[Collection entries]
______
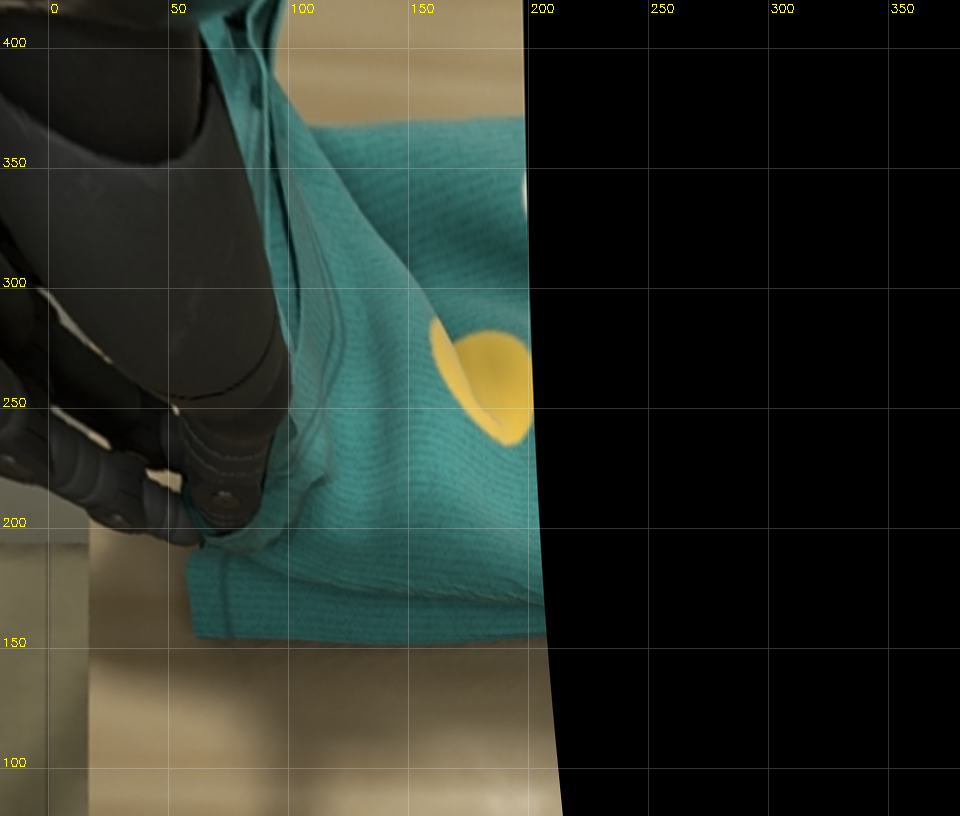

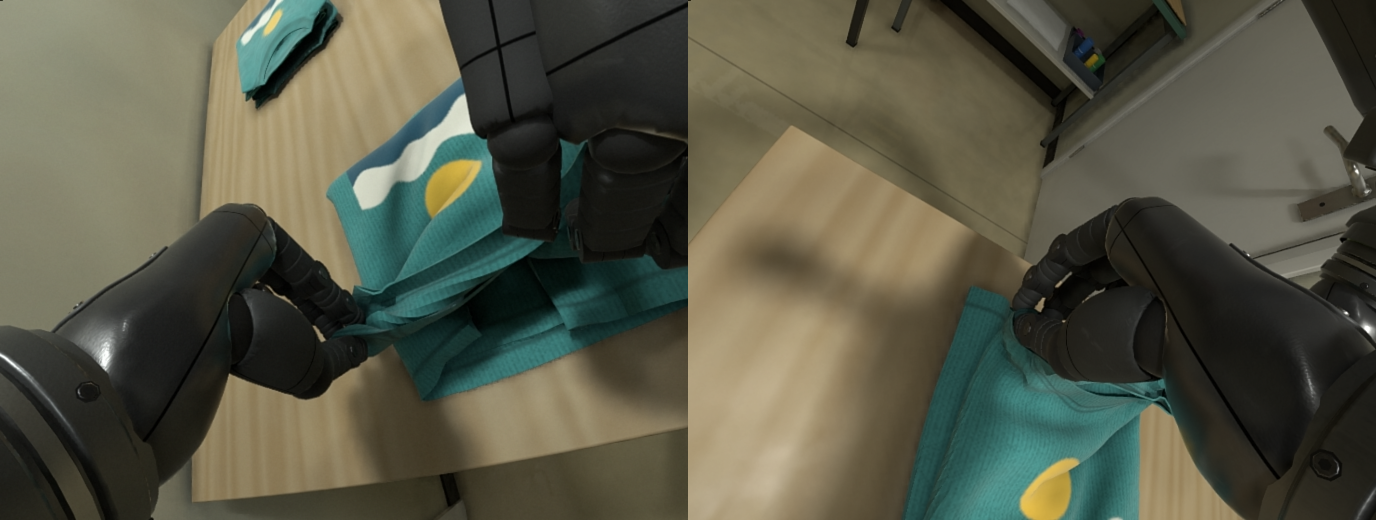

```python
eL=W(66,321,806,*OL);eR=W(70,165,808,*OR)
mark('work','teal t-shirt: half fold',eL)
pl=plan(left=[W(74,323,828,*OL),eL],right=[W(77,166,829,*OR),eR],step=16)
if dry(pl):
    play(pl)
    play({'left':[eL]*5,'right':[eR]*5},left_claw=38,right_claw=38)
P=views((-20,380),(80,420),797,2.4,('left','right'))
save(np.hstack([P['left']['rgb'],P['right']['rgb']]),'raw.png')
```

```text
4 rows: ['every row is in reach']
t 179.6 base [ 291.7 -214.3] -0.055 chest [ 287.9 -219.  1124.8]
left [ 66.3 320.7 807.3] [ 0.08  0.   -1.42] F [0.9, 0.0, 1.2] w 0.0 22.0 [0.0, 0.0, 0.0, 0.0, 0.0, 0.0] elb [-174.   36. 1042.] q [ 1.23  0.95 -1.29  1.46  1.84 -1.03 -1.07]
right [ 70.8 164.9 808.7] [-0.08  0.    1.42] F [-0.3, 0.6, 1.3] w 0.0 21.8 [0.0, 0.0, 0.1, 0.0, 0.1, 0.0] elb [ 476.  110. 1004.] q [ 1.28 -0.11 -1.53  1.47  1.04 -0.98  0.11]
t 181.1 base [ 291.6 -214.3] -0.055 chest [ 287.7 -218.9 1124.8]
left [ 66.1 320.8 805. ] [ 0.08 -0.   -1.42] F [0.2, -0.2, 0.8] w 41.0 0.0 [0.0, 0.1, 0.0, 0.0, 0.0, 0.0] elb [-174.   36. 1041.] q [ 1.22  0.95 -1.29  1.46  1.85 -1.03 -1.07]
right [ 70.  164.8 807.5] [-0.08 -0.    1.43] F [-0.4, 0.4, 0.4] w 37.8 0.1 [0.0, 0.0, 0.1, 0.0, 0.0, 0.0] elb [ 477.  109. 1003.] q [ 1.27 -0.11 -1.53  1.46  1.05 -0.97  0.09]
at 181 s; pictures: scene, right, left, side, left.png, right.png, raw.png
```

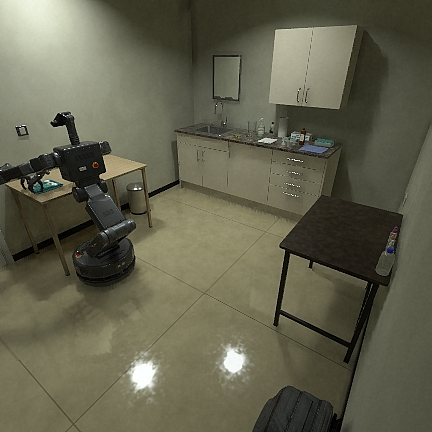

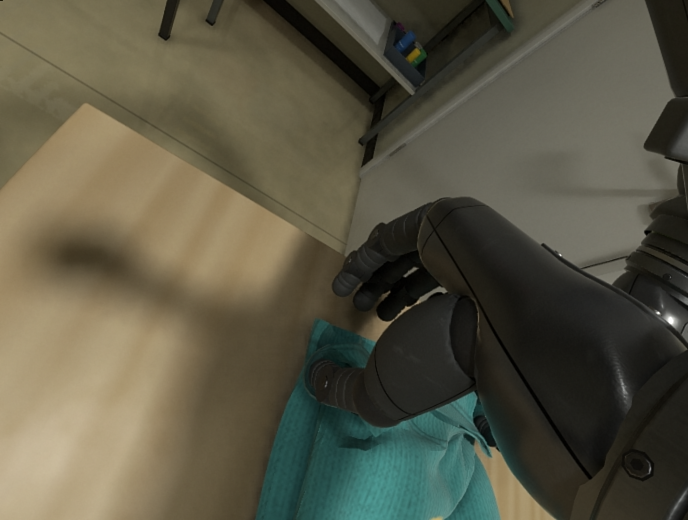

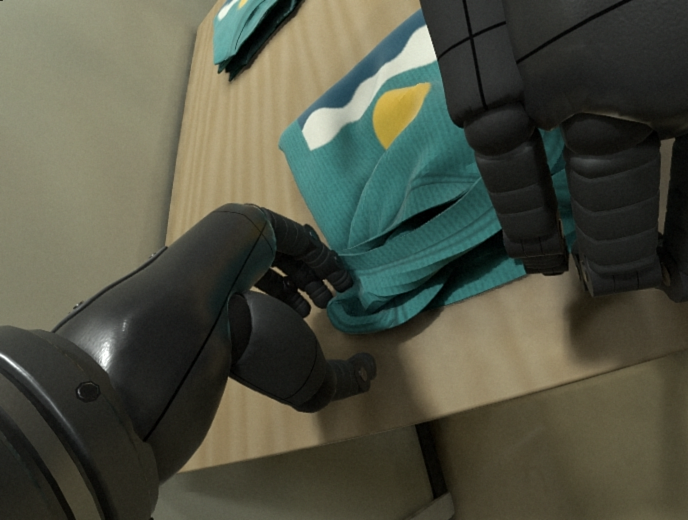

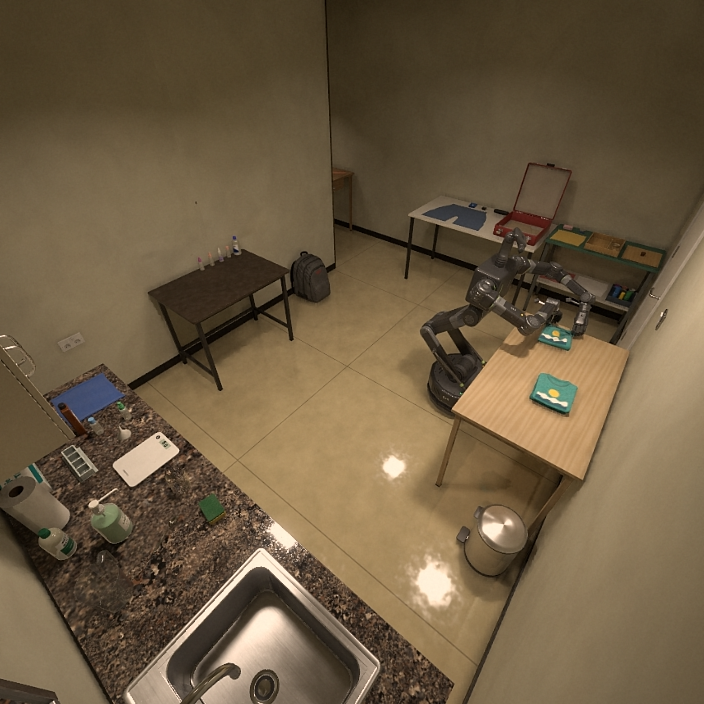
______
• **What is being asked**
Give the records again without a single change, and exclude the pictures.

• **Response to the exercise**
```python
eL=W(66,321,806,*OL);eR=W(70,165,808,*OR)
mark('work','teal t-shirt: half fold',eL)
pl=plan(left=[W(74,323,828,*OL),eL],right=[W(77,166,829,*OR),eR],step=16)
if dry(pl):
    play(pl)
    play({'left':[eL]*5,'right':[eR]*5},left_claw=38,right_claw=38)
P=views((-20,380),(80,420),797,2.4,('left','right'))
save(np.hstack([P['left']['rgb'],P['right']['rgb']]),'raw.png')
```

```text
4 rows: ['every row is in reach']
t 179.6 base [ 291.7 -214.3] -0.055 chest [ 287.9 -219.  1124.8]
left [ 66.3 320.7 807.3] [ 0.08  0.   -1.42] F [0.9, 0.0, 1.2] w 0.0 22.0 [0.0, 0.0, 0.0, 0.0, 0.0, 0.0] elb [-174.   36. 1042.] q [ 1.23  0.95 -1.29  1.46  1.84 -1.03 -1.07]
right [ 70.8 164.9 808.7] [-0.08  0.    1.42] F [-0.3, 0.6, 1.3] w 0.0 21.8 [0.0, 0.0, 0.1, 0.0, 0.1, 0.0] elb [ 476.  110. 1004.] q [ 1.28 -0.11 -1.53  1.47  1.04 -0.98  0.11]
t 181.1 base [ 291.6 -214.3] -0.055 chest [ 287.7 -218.9 1124.8]
left [ 66.1 320.8 805. ] [ 0.08 -0.   -1.42] F [0.2, -0.2, 0.8] w 41.0 0.0 [0.0, 0.1, 0.0, 0.0, 0.0, 0.0] elb [-174.   36. 1041.] q [ 1.22  0.95 -1.29  1.46  1.85 -1.03 -1.07]
right [ 70.  164.8 807.5] [-0.08 -0.    1.43] F [-0.4, 0.4, 0.4] w 37.8 0.1 [0.0, 0.0, 0.1, 0.0, 0.0, 0.0] elb [ 477.  109. 1003.] q [ 1.27 -0.11 -1.53  1.46  1.05 -0.97  0.09]
at 181 s; pictures: scene, right, left, side, left.png, right.png, raw.png
```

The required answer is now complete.